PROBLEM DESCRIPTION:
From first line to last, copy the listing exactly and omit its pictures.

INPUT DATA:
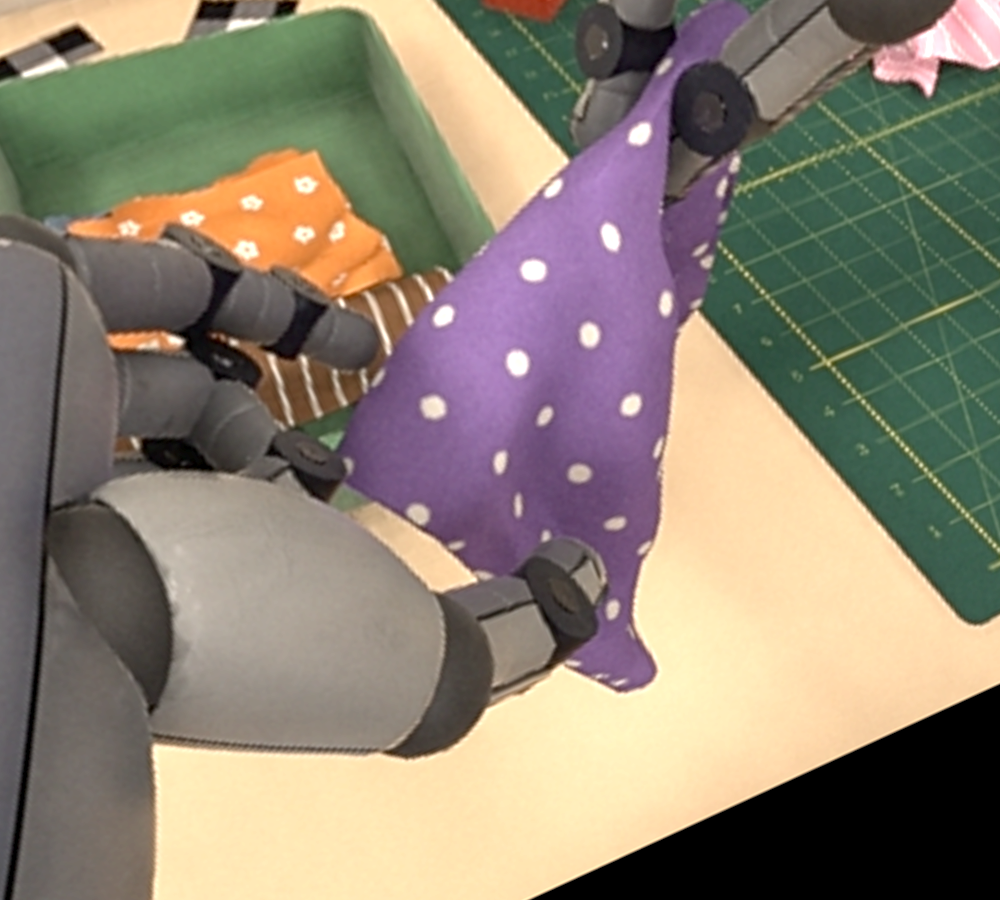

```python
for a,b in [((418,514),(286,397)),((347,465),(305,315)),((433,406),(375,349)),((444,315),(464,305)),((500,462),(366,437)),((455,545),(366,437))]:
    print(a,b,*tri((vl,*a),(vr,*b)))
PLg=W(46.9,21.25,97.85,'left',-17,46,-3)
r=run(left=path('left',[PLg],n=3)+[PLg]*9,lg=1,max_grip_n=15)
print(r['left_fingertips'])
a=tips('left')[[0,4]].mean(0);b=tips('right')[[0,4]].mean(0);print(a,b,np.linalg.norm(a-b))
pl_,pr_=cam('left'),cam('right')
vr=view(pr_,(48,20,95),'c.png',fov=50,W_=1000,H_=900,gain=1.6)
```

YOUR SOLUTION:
```python
for a,b in [((418,514),(286,397)),((347,465),(305,315)),((433,406),(375,349)),((444,315),(464,305)),((500,462),(366,437)),((455,545),(366,437))]:
    print(a,b,*tri((vl,*a),(vr,*b)))
PLg=W(46.9,21.25,97.85,'left',-17,46,-3)
r=run(left=path('left',[PLg],n=3)+[PLg]*9,lg=1,max_grip_n=15)
print(r['left_fingertips'])
a=tips('left')[[0,4]].mean(0);b=tips('right')[[0,4]].mean(0);print(a,b,np.linalg.norm(a-b))
pl_,pr_=cam('left'),cam('right')
vr=view(pr_,(48,20,95),'c.png',fov=50,W_=1000,H_=900,gain=1.6)
```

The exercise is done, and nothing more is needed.